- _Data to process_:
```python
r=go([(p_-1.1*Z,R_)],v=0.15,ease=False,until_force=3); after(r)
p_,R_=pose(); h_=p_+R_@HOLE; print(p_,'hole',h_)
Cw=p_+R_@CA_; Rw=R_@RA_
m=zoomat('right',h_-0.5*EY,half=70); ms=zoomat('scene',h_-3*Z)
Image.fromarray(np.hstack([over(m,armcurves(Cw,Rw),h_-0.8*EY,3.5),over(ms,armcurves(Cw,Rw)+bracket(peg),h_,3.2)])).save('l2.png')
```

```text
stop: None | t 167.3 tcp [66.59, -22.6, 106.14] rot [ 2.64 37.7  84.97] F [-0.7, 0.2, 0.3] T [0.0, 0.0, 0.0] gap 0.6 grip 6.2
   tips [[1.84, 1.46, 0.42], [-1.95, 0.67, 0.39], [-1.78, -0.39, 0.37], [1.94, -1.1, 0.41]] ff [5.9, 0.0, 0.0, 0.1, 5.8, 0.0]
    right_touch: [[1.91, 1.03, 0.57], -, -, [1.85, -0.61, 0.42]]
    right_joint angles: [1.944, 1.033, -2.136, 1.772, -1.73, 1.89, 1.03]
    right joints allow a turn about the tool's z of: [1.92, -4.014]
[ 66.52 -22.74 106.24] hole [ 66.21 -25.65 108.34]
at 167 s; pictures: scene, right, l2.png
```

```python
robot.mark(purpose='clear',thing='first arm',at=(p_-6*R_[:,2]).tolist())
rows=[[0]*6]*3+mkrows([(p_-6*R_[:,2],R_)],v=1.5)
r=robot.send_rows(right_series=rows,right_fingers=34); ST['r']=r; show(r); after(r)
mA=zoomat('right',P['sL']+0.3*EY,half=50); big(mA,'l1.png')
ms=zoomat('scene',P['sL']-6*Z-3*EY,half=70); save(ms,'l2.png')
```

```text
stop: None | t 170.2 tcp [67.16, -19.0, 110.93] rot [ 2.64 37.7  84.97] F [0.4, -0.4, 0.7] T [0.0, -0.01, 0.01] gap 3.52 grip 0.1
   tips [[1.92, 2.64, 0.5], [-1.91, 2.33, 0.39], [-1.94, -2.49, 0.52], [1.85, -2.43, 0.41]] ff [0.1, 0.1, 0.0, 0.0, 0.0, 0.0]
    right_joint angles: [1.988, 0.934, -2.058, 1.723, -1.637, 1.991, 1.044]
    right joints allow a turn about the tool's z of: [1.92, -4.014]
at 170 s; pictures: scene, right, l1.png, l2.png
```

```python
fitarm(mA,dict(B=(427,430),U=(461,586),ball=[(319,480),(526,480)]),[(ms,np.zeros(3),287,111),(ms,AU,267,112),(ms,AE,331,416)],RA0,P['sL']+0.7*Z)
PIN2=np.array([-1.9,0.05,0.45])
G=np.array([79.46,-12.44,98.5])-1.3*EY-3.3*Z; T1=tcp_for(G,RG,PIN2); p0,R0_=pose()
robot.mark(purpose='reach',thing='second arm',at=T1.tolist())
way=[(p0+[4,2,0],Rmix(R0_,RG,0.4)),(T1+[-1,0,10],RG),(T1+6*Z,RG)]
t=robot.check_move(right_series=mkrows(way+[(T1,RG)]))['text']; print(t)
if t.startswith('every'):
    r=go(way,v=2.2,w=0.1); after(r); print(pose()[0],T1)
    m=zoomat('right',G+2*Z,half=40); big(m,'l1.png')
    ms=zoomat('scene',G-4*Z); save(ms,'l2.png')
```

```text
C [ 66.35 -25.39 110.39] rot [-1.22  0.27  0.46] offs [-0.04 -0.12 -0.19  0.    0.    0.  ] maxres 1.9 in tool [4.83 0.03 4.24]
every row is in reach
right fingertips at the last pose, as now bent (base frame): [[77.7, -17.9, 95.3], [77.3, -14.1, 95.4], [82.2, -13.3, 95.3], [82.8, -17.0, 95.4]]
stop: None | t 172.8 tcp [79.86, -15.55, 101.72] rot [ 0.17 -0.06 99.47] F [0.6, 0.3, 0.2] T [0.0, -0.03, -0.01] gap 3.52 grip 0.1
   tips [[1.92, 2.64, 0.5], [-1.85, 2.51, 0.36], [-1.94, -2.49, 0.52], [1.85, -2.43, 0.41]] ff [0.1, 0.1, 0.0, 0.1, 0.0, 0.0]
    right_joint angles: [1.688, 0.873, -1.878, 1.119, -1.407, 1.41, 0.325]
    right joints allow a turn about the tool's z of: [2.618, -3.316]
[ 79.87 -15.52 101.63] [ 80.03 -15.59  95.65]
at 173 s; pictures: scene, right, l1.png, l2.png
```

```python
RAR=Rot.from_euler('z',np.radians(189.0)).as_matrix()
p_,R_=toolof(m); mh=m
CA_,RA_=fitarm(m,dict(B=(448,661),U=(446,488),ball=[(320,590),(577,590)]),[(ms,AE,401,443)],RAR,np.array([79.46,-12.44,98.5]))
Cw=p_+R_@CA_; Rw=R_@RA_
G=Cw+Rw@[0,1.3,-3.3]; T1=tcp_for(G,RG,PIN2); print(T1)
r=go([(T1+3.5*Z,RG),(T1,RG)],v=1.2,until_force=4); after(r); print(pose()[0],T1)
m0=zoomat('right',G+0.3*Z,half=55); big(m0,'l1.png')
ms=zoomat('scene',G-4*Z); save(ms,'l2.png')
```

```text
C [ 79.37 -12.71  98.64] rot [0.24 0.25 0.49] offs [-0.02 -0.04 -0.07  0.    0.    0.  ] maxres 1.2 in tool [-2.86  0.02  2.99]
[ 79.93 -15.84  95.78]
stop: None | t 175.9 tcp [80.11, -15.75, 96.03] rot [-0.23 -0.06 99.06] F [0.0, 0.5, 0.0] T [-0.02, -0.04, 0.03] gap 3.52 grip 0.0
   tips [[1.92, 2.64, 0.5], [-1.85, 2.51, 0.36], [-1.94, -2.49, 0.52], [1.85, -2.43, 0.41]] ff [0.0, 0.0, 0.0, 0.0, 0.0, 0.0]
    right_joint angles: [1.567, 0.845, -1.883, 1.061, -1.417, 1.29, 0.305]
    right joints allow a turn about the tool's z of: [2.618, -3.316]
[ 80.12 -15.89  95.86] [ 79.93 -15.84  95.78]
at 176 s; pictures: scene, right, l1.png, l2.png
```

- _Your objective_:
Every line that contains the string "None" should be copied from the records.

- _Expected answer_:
stop: None | t 167.3 tcp [66.59, -22.6, 106.14] rot [ 2.64 37.7  84.97] F [-0.7, 0.2, 0.3] T [0.0, 0.0, 0.0] gap 0.6 grip 6.2
stop: None | t 170.2 tcp [67.16, -19.0, 110.93] rot [ 2.64 37.7  84.97] F [0.4, -0.4, 0.7] T [0.0, -0.01, 0.01] gap 3.52 grip 0.1
stop: None | t 172.8 tcp [79.86, -15.55, 101.72] rot [ 0.17 -0.06 99.47] F [0.6, 0.3, 0.2] T [0.0, -0.03, -0.01] gap 3.52 grip 0.1
stop: None | t 175.9 tcp [80.11, -15.75, 96.03] rot [-0.23 -0.06 99.06] F [0.0, 0.5, 0.0] T [-0.02, -0.04, 0.03] gap 3.52 grip 0.0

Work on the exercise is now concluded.